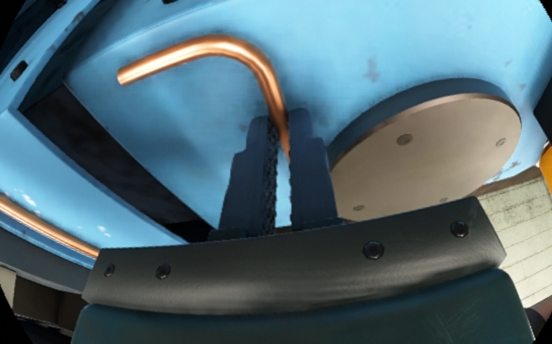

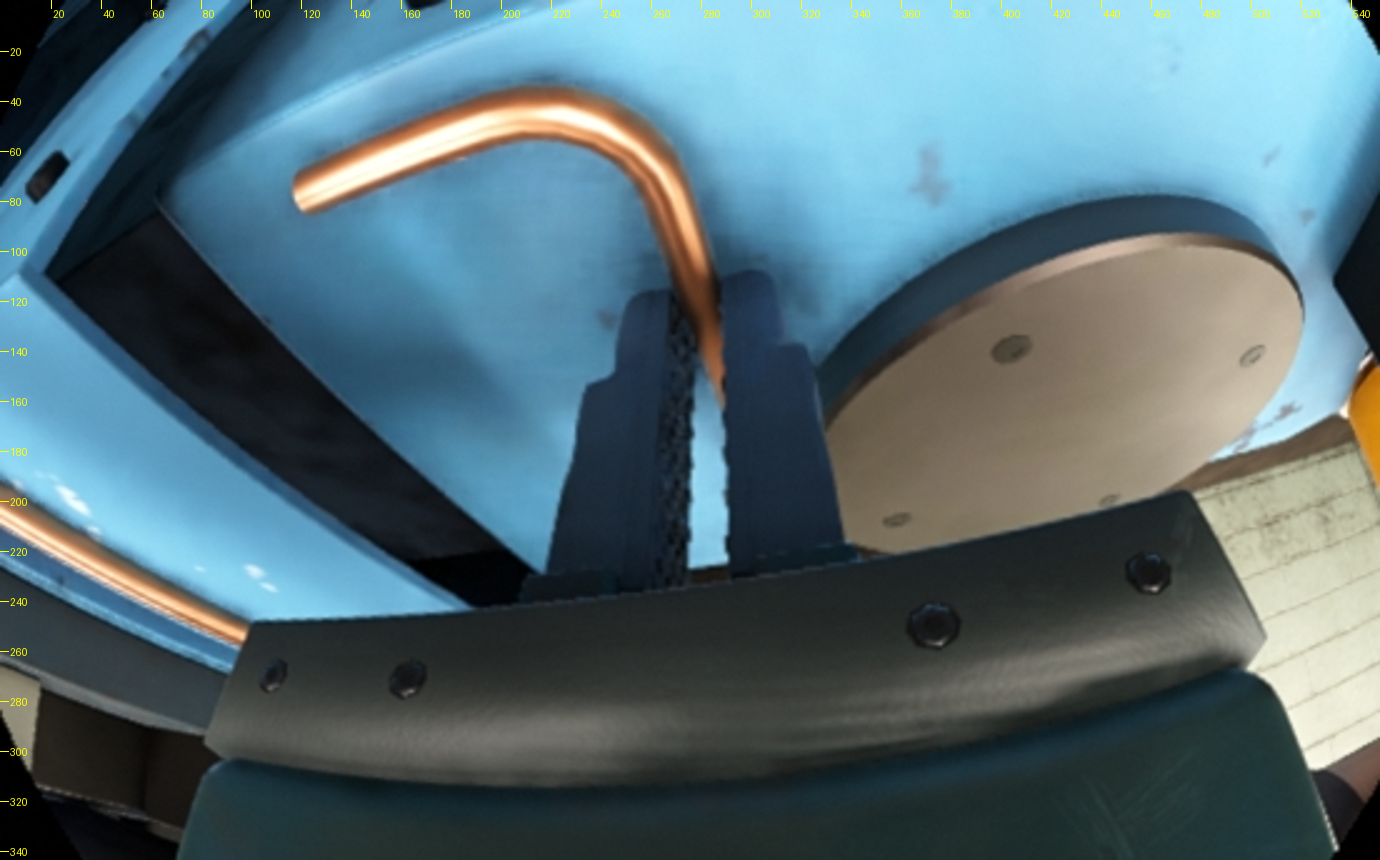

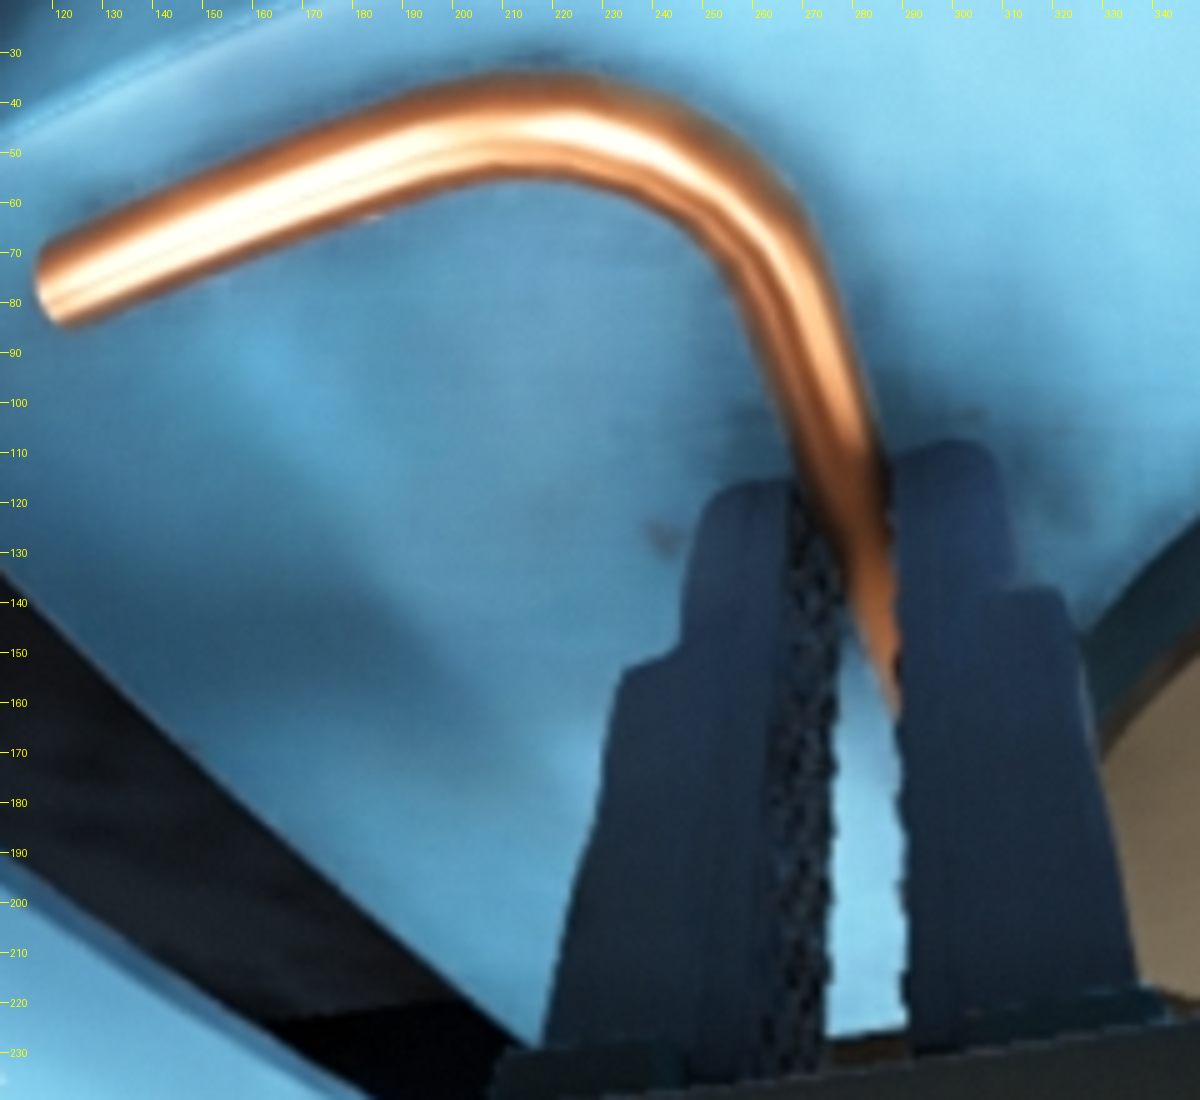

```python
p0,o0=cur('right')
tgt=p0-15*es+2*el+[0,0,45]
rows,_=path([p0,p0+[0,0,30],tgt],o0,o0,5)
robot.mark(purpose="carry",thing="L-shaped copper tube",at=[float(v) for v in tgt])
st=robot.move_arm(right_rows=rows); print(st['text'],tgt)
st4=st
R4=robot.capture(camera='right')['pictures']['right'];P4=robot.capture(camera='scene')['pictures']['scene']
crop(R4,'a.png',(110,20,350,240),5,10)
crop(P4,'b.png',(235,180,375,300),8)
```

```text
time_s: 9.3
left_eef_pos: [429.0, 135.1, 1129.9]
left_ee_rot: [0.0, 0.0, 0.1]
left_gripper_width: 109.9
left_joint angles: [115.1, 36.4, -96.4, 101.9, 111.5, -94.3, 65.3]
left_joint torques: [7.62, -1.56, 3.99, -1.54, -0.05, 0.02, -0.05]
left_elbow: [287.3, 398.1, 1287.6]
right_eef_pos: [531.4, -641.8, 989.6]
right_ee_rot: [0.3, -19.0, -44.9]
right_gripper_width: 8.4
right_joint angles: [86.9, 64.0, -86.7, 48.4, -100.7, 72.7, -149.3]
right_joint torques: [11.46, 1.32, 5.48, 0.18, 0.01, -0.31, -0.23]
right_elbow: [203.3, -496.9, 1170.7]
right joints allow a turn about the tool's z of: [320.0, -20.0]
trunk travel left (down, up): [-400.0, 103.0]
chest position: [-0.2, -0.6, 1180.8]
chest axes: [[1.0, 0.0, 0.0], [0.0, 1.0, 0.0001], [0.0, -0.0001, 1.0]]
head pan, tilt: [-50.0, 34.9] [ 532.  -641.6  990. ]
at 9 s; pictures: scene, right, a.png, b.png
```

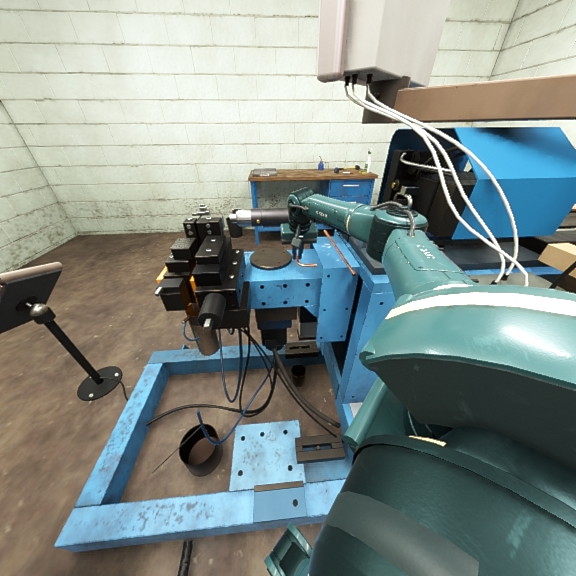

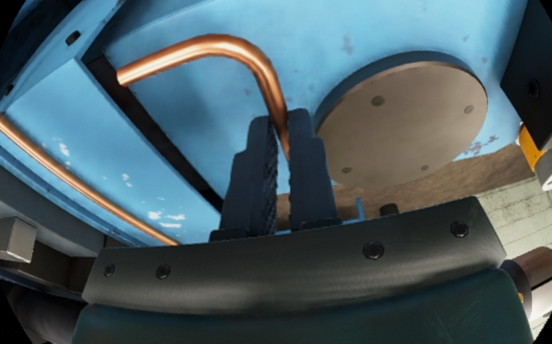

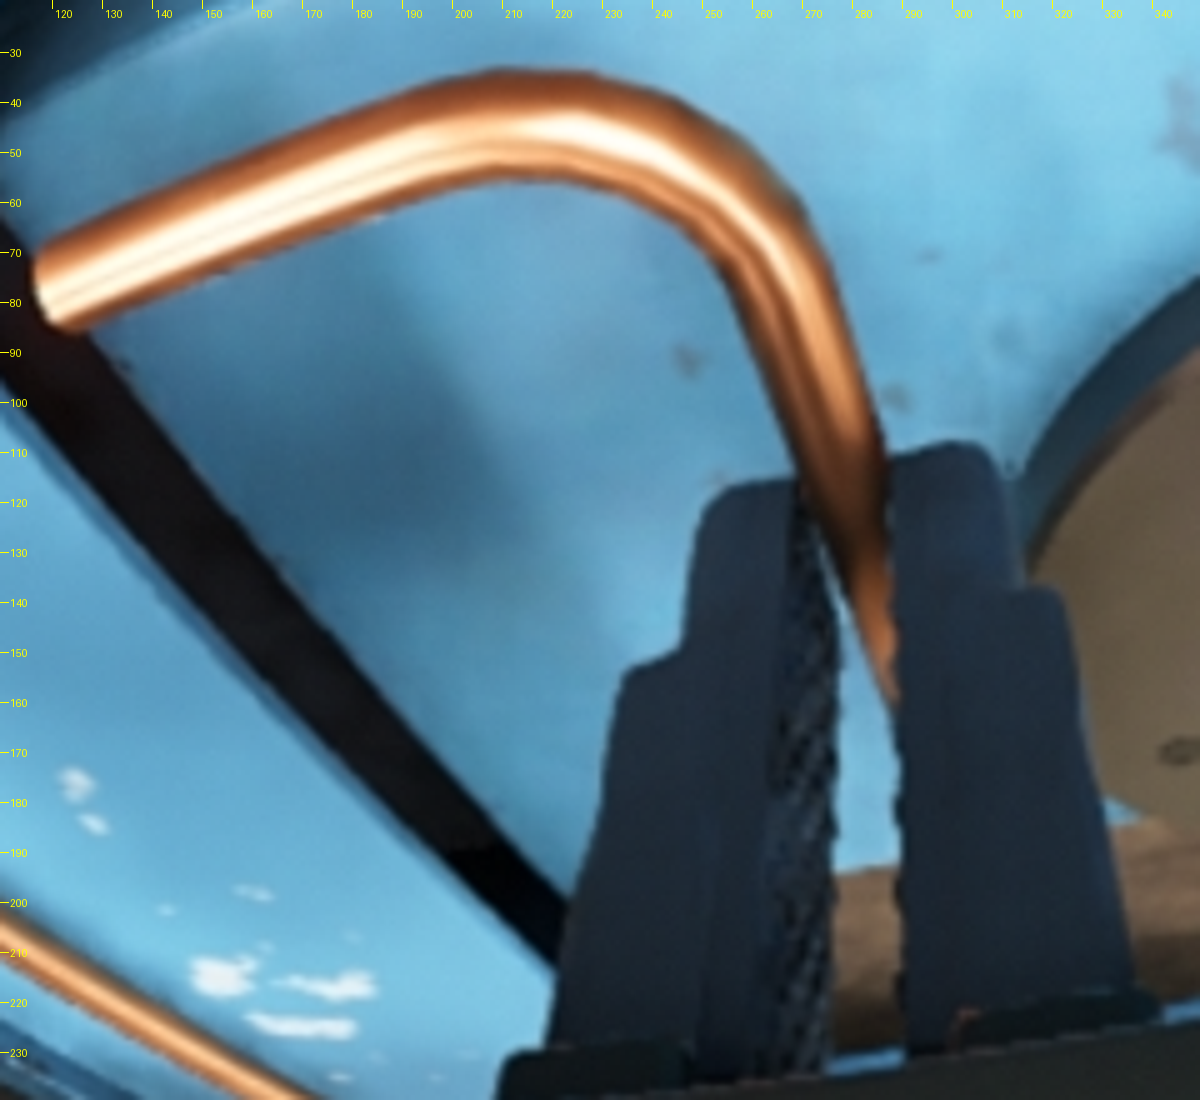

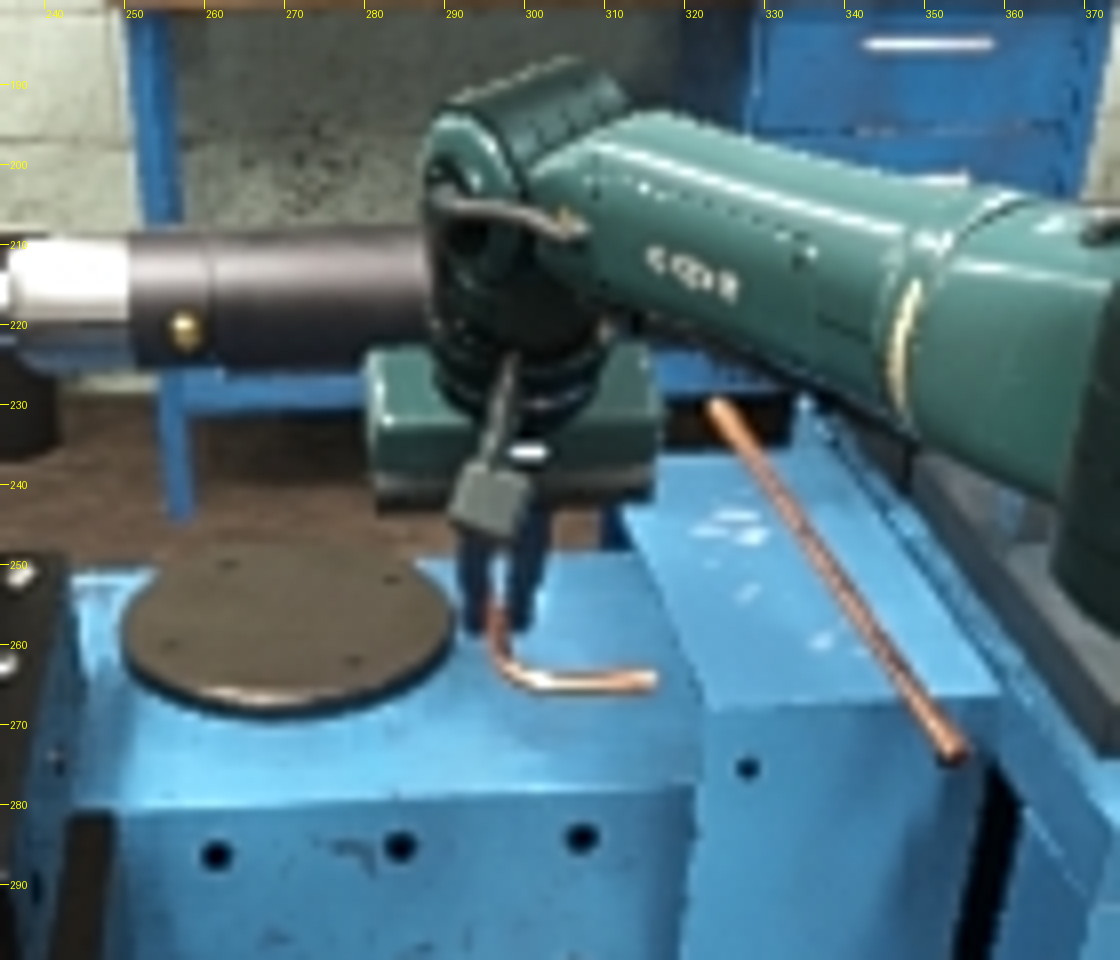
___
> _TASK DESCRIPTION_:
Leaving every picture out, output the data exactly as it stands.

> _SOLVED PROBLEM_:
```python
p0,o0=cur('right')
tgt=p0-15*es+2*el+[0,0,45]
rows,_=path([p0,p0+[0,0,30],tgt],o0,o0,5)
robot.mark(purpose="carry",thing="L-shaped copper tube",at=[float(v) for v in tgt])
st=robot.move_arm(right_rows=rows); print(st['text'],tgt)
st4=st
R4=robot.capture(camera='right')['pictures']['right'];P4=robot.capture(camera='scene')['pictures']['scene']
crop(R4,'a.png',(110,20,350,240),5,10)
crop(P4,'b.png',(235,180,375,300),8)
```

```text
time_s: 9.3
left_eef_pos: [429.0, 135.1, 1129.9]
left_ee_rot: [0.0, 0.0, 0.1]
left_gripper_width: 109.9
left_joint angles: [115.1, 36.4, -96.4, 101.9, 111.5, -94.3, 65.3]
left_joint torques: [7.62, -1.56, 3.99, -1.54, -0.05, 0.02, -0.05]
left_elbow: [287.3, 398.1, 1287.6]
right_eef_pos: [531.4, -641.8, 989.6]
right_ee_rot: [0.3, -19.0, -44.9]
right_gripper_width: 8.4
right_joint angles: [86.9, 64.0, -86.7, 48.4, -100.7, 72.7, -149.3]
right_joint torques: [11.46, 1.32, 5.48, 0.18, 0.01, -0.31, -0.23]
right_elbow: [203.3, -496.9, 1170.7]
right joints allow a turn about the tool's z of: [320.0, -20.0]
trunk travel left (down, up): [-400.0, 103.0]
chest position: [-0.2, -0.6, 1180.8]
chest axes: [[1.0, 0.0, 0.0], [0.0, 1.0, 0.0001], [0.0, -0.0001, 1.0]]
head pan, tilt: [-50.0, 34.9] [ 532.  -641.6  990. ]
at 9 s; pictures: scene, right, a.png, b.png
```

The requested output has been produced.